Nipped in the Bud
My goodness, someone’s feeling chatty!
Massive Attack has removed their music from Spotify in protest. While multiple musicians have recently left the jukebox platform, MA are apparently the first artists from a major label to do so reportedly due to Spotify CEO Daniel Ek’s investment in AI military firm Helsing.

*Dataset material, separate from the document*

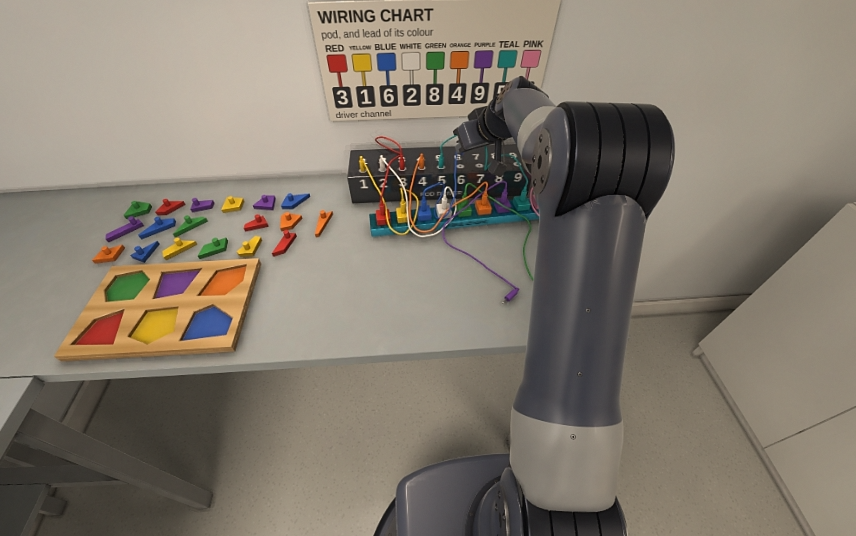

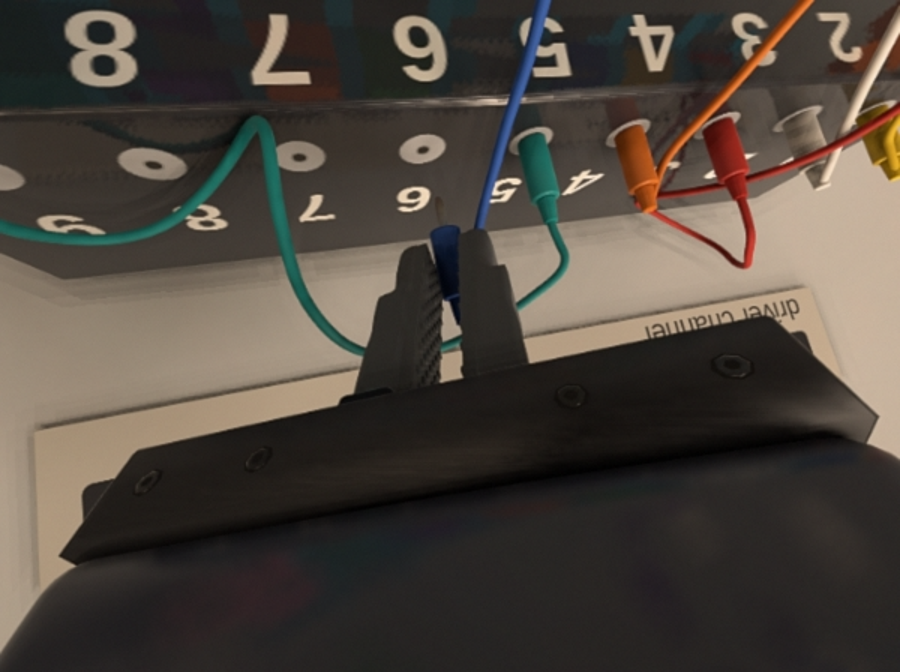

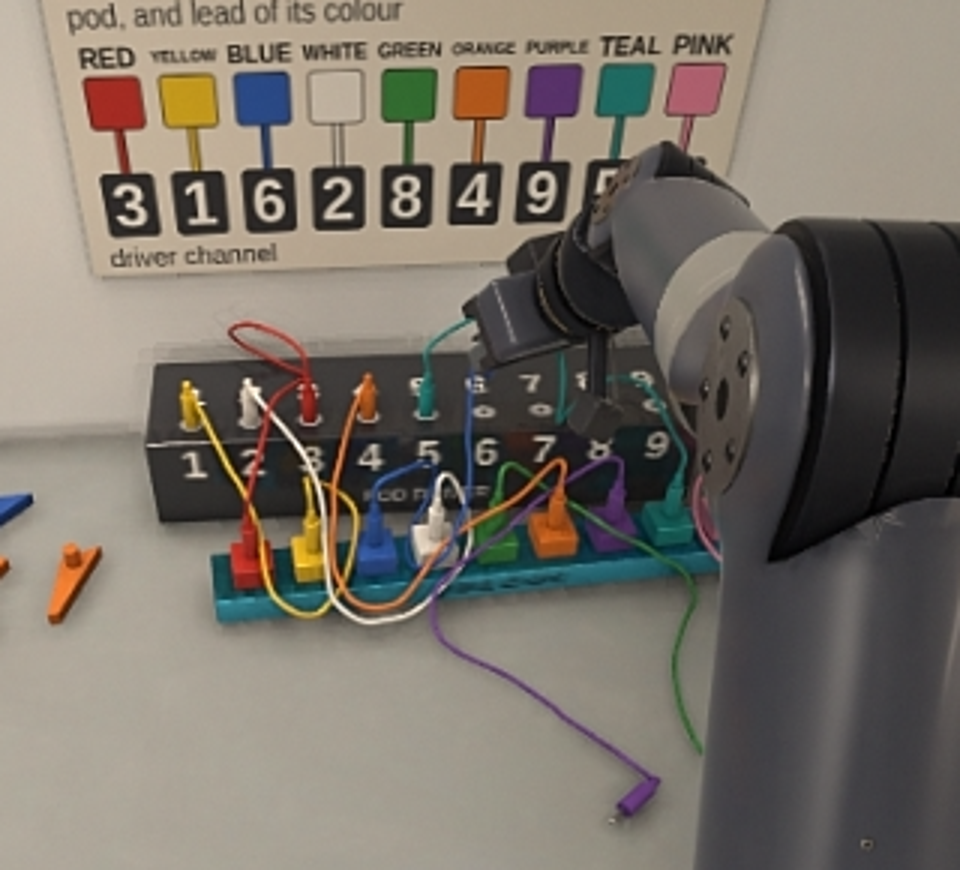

On a whim in 2010, I flew to London to catch Massive Attack in concert for the first time – an unforgettable experience during which I was let into the afterparty and met the band. I got into them late only to become obsessed; the beat-and-bass heaviness of their art spoke to my soulsearchingly sensitive early 30s. The last time I saw them perform was maybe 6 or 7 years ago in San Francisco during their tour marking the 20th anniversary of Mezzanine, one of my favorite albums of all time. Attend an MA show and you are reminded of how many things can be true at once: music born from hip hop that completely defies genre; high tech visual effects that dazzle while also exposing the dystopian realities of living in a hyperconnected, heavily surveilled world; being a ticketholding fan and consumer of their music in full awareness of their anticapitalist energy. Despite Spotify paying artists pennies on the dollar every time a song is streamed, Massive Attack’s willingness to walk away from passive income is bold, courageous, and cool as fuck.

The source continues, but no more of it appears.